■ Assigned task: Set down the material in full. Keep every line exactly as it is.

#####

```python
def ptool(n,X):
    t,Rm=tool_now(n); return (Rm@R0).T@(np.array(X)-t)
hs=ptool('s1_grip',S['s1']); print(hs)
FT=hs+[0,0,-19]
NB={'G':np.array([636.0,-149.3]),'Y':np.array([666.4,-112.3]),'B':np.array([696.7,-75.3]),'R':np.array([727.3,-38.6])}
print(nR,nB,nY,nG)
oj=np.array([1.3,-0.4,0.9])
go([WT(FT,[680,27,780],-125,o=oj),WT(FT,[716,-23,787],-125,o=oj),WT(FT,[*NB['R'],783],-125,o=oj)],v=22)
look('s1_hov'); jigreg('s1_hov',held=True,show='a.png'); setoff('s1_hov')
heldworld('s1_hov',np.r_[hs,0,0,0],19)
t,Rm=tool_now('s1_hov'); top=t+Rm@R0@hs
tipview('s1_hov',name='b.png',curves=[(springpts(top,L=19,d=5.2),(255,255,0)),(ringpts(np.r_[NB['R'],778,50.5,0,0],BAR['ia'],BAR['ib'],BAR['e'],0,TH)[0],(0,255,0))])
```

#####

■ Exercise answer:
```python
def ptool(n,X):
    t,Rm=tool_now(n); return (Rm@R0).T@(np.array(X)-t)
hs=ptool('s1_grip',S['s1']); print(hs)
FT=hs+[0,0,-19]
NB={'G':np.array([636.0,-149.3]),'Y':np.array([666.4,-112.3]),'B':np.array([696.7,-75.3]),'R':np.array([727.3,-38.6])}
print(nR,nB,nY,nG)
oj=np.array([1.3,-0.4,0.9])
go([WT(FT,[680,27,780],-125,o=oj),WT(FT,[716,-23,787],-125,o=oj),WT(FT,[*NB['R'],783],-125,o=oj)],v=22)
look('s1_hov'); jigreg('s1_hov',held=True,show='a.png'); setoff('s1_hov')
heldworld('s1_hov',np.r_[hs,0,0,0],19)
t,Rm=tool_now('s1_hov'); top=t+Rm@R0@hs
tipview('s1_hov',name='b.png',curves=[(springpts(top,L=19,d=5.2),(255,255,0)),(ringpts(np.r_[NB['R'],778,50.5,0,0],BAR['ia'],BAR['ib'],BAR['e'],0,TH)[0],(0,255,0))])
```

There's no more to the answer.